Niños arrebatados de sus madres y padres y metidos en jaulas. Niños enviados para vivir en “refugios” dentro de lo que había sido un Walmart. Y la posterior incapacidad del gobierno estadounidense para reunir a familias cuando un juez les ordenó que lo hiciera.

La repugnancia y la tristeza que sentí como periodista y ser humano eran abrumadoras, pero no deberían haberlo sido. Trump y sus asesores nos habían advertido desde los primeros días de su campaña de lo que iba a hacer. Simplemente, no lo creí.

En abril de 2016 estaba en Colorado, y debería haberlo sabido.

“Ustedes no les importan a los intereses especiales de Washington que han controlado nuestro proceso político durante cuarenta años”, gritaba un joven calvo desde el estrado de un salón de baile en Colorado Springs, Colorado. Todavía no había dominado el arte refinado de modular su propia voz.

“¡No les importa sus familias y no les importa su seguridad!”

No podía creer que fuera el tipo que Trump había enviado para poner a los delegados de su parte. En juego estaba el puesto de líder del mundo libre.

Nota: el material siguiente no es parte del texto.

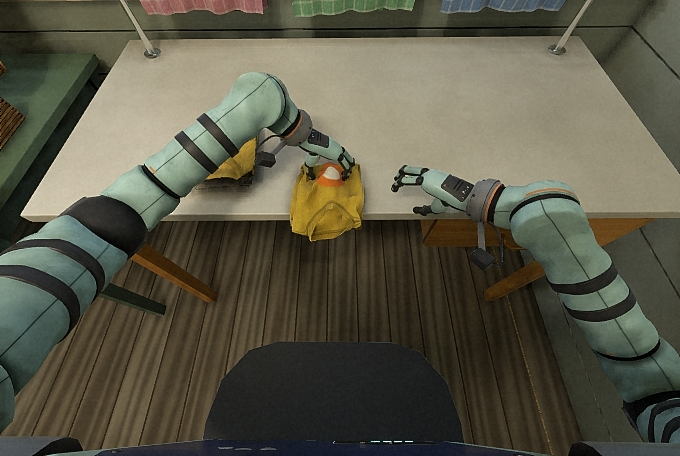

El encuentro parecía un extraño desfile del Cuatro de Julio metido en una sola habitación demasiado pequeña. Bienvenido a las convenciones del distrito del Partido Republicano de Colorado, celebradas en la ciudad que es el corazón de vertiginoso latido del cristianismo evangélico en Estados Unidos.

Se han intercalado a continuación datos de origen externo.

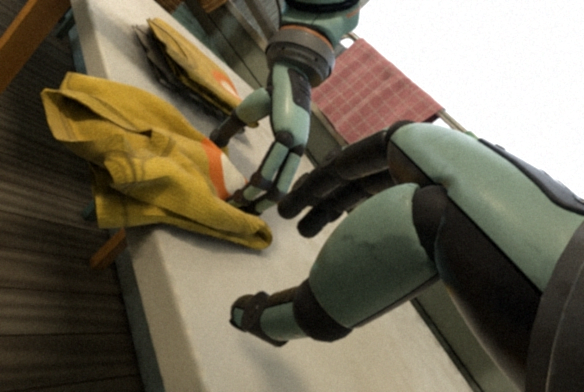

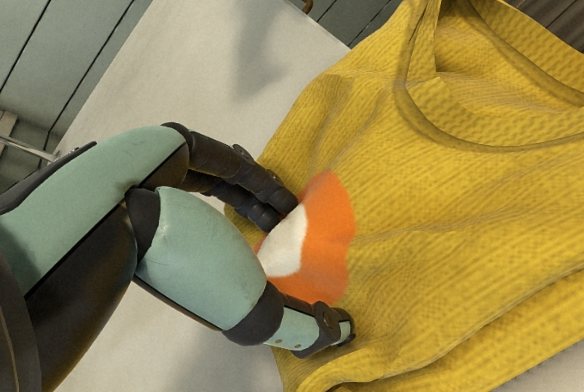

“Ese es Stephen Miller”, me dijo un lugareño, identificando al tipo en el estrado, cuya barba incipiente parecía crecer por momentos.

Stephen Miller. El futuro consejero superior del futuro presidente de Estados Unidos. Sin duda, las cosas no tenían ese aspecto en el momento.

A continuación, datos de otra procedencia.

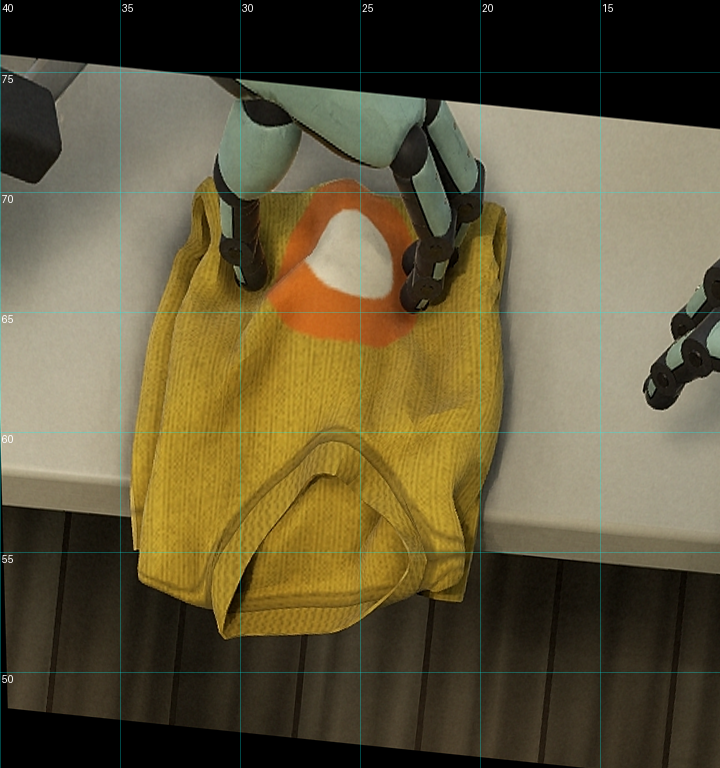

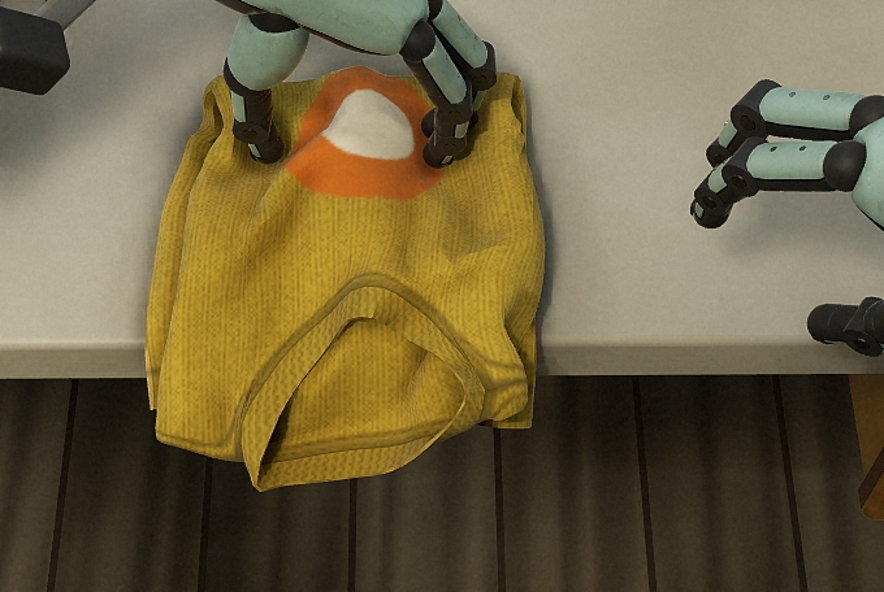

Yo estaba ahí para cubrir esa infrecuente muestra de democracia, porque el Partido Republicano estaba en medio de unas enconadas primarias, donde se necesitarían 1,237 delegados para “asegurar la nominación del partido y la oportunidad de competir con Hilary Clinton o Bernie Sanders”.

Ahí, en la parte más nebulosa de la política estadounidense, Miller pasó a contar la historia de Kate Steinle, asesinada en San Francisco por “un inmigrante ilegal cinco veces deportado”. Citó la reciente adhesión a Donald Trump de miles de agentes de la policía de fronteras (que en realidad era el comité ejecutivo de once miembros del sindicato de la policía de fronteras) como evidencia de que su candidato impediría tragedias como la muerte de Steinle.

“Vaya psicópata”, me sentí cómodo al decirlo en voz alta. Me pregunté si Miller de verdad podía conquistar corazones y mentes en Colorado con esa retórica incendiaria.

Además, yo tenía razón. Los delegados del senador Ted Cruz lograron aplastar a Trump en Colorado y la campaña de Trump parecía tener un huevo estrellado en la cara y, lo que es más importante, la nominación y los 1,237 delegados necesarios para vencer parecían estar en peligro.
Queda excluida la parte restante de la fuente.